Perhaps you’re familiar with the famous Benjamin Franklin quote, “For want of a nail the shoe was lost, for want of a shoe the horse was lost, and for want of a horse, the rider was lost, being overtaken and slain by the enemy — all for want of care about a horse-shoe nail.”
While Benjamin Franklin meant this quote as an example of how ignoring the little things can lead to failure in the bigger picture, most of us have taken this to illustrate the vital importance of healthy hooves to the soundness and performance of the horse. Hoof quality is affected by several factors including genetics, environment and nutrition. Some horses inherit weak hooves, and that can’t be changed. But proper care and nutrition can help a horse develop and maintain the best hooves genetically possible. On the other hand, a horse may have the genes for great hooves, but improper care and inadequate nutrition can lead to hoof problems for that horse.
Do nutrients affect hoof growth and quality?
There are several nutrients that can influence hoof growth and quality, but there is very little evidence to suggest that the addition of extra nutrients to an already-balanced diet will promote hoof growth in the normal horse. However, energy or calorie content of the diet can have an impact on hoof growth. Research has shown that feeding young, growing horses a lower-calorie diet that led to reduced weight gain also resulted in slower hoof growth. Protein deficiency can have the same effect as energy deficiency since hoof structure is primarily keratin, a protein. The hoof growth of weanlings fed 10 percent protein was only two thirds that of weanlings fed 14.5 percent protein (Comben, Clark and Sutherland, 1984).
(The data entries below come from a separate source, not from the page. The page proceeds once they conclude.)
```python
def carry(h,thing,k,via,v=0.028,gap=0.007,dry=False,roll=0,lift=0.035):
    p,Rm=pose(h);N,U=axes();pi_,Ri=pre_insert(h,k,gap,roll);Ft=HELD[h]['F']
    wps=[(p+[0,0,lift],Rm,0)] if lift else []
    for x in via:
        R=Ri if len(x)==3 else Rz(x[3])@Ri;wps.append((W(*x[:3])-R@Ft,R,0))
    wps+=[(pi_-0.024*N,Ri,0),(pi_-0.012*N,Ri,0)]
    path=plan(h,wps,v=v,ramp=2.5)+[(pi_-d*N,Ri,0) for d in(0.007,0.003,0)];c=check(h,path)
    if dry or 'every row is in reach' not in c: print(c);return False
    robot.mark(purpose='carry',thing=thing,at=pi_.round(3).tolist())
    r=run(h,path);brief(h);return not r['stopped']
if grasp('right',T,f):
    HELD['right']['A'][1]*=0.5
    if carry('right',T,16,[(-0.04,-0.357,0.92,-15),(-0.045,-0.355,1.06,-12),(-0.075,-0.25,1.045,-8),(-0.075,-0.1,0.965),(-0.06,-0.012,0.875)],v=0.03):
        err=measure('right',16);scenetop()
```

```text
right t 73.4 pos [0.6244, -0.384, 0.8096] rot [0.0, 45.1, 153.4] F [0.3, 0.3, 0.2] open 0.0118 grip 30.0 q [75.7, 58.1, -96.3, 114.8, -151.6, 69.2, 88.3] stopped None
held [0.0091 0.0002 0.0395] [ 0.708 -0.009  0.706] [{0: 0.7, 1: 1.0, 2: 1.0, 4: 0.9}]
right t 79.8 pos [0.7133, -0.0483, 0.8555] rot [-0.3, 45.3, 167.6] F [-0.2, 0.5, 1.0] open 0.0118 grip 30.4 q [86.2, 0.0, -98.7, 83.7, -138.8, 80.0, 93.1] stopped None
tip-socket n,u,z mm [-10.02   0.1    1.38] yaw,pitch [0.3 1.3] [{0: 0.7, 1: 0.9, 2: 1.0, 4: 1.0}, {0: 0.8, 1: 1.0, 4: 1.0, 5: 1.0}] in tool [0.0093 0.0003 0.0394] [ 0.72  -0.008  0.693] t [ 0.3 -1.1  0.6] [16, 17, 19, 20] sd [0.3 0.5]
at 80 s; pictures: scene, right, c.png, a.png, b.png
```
Proteins are made up of different amino acids, and the amino acid concentration within the horn of good-quality hooves has been shown to be different from that of poor-quality hooves. However, a study from Geyer and Schulze in 1994 failed to show an effect of specific amino acid supplementation on the growth of hooves. While the essential amino acid methionine is thought to be important for hoof quality, if fed in excess it is thought to cause a depletion of iron, copper and zinc, which may be associated with crumbling horn and white line disease. Fats are needed by the hoof to create a permeability barrier that assists in cell-to-cell adhesion, helping prevent bacteria and fungi from penetrating the horn. Diets containing adequate levels of fat can, therefore, be beneficial to the hoof.
Mineral balance influences hoof growth and quality
A proper balance of minerals is also important to hoof growth and quality. For example, a study by Harrington, Walsh and White in 1973 showed zinc to be important in the normal keratinization of the hoof. Horses with insufficient hoof horn strength had less zinc in the hoof horn and plasma than did horses with no hoof horn damage.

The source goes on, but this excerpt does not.